Catalysts employed in the polymerization of α-olefins may be characterized as supported catalysts or unsupported catalysts, sometimes referred to as homogeneous catalysts. The so-called conventional Ziegler-Natta catalysts are stereospecific complexes formed from a transition metal halide and a metal alkyl or hydride, such as titanium tetrachloride supported on an active magnesium dichloride. A supported catalyst component includes, but is not necessarily limited to, titanium tetrachloride supported on an “active” anhydrous magnesium dihalide, such as magnesium dichloride or magnesium dibromide. A supported catalyst component may be employed in conjunction with a co-catalyst such as an alkylaluminum compound, for example, triethylaluminum (TEAL).
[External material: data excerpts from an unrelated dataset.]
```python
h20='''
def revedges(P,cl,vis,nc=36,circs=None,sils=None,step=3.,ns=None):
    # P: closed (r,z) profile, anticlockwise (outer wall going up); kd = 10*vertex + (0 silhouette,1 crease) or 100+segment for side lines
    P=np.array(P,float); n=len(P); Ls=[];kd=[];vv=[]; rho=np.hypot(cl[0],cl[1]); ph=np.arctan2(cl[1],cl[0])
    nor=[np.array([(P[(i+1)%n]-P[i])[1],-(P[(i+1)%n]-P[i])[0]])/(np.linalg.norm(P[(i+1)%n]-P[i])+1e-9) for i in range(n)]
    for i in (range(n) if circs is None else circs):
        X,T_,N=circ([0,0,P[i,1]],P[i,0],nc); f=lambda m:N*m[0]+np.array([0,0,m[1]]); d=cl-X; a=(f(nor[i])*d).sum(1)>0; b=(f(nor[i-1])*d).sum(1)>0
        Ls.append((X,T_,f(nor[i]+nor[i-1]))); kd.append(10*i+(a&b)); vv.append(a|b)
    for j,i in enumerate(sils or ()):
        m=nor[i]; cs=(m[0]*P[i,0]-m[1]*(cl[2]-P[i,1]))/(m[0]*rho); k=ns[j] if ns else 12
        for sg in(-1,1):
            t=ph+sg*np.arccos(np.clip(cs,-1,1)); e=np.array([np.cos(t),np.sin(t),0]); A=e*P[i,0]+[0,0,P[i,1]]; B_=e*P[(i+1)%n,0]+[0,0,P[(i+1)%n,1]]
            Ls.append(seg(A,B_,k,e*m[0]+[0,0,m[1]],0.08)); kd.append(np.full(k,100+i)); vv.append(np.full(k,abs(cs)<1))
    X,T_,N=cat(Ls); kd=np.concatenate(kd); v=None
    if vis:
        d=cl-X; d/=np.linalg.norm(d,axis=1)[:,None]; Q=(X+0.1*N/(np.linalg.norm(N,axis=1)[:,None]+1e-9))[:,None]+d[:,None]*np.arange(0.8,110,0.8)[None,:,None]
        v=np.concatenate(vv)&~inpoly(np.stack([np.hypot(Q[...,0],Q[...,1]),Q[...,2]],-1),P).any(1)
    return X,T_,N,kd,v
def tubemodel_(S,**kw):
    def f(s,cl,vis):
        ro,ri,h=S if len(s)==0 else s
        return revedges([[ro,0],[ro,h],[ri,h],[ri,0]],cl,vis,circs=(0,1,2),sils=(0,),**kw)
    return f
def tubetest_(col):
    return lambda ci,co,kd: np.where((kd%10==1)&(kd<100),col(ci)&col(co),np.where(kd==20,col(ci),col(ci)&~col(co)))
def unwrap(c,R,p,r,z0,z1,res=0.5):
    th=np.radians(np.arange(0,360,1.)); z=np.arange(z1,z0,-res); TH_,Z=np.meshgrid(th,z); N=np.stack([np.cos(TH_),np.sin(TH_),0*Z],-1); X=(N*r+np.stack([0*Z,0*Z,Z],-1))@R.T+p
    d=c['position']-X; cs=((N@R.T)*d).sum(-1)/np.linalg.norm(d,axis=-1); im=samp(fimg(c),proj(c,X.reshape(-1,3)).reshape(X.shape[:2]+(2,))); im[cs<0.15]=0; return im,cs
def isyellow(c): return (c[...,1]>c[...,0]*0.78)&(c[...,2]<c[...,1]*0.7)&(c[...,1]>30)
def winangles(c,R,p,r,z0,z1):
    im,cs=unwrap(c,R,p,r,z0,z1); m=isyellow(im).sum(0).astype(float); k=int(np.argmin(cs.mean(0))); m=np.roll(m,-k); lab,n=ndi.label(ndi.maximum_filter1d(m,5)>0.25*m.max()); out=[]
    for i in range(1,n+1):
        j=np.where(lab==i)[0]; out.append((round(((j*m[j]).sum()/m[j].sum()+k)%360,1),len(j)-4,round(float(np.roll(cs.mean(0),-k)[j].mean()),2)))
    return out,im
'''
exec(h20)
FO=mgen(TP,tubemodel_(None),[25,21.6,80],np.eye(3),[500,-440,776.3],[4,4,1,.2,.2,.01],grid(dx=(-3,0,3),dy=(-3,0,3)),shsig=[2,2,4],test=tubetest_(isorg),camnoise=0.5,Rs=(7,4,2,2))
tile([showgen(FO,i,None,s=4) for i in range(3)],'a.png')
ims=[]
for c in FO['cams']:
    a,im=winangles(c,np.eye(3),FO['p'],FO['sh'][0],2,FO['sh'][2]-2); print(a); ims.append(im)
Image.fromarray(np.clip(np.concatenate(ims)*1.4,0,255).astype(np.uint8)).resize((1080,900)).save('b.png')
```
The Ziegler-Natta catalysts may also incorporate an electron donor compound that may take the form of various amines, phosphenes, esters, aldehydes, and alcohols.

Single site catalyzed polyolefins can differ from Ziegler-Natta catalyzed polyolefins in terms of molecular structure, particularly molecular weight and co-monomer distribution. The single site catalysts, such as metallocene catalysts, can create polyolefins with a narrow molecular weight distribution. Polyethylenes falling within this definition include, but are not necessarily limited to Total Petrochemicals mPE M2710EP.

Metallocene catalysts are coordination compounds or cyclopentadienyl groups coordinated with transitional metals through π-bonding. Metallocene catalysts are often employed as unsupported or homogeneous catalysts, although they also may be employed in supported catalyst components. With respect to the metallocene random copolymers, this term denotes polymers obtained by copolymerizing ethylene and an α-olefin, such as propylene, butene, hexene or octene, in the presence of a monosite catalyst generally consisting of an atom of a metal which may, for example, be zirconium or titanium, and of two cyclic alkyl molecules bonded to the metal. More specifically, the metallocene catalysts are usually composed of two cyclopentadiene-type rings bonded to the metal. These catalysts are often used with aluminoxanes as cocatalysts or activators, in one non-limiting embodiment methylaluminoxane (MAO). Hafnium may also be used as a metal to which the cyclopentadiene is bound. Other metallocenes may include transition metals of groups IVA, VA and VIA. Metals of the lanthanoid series may also be used.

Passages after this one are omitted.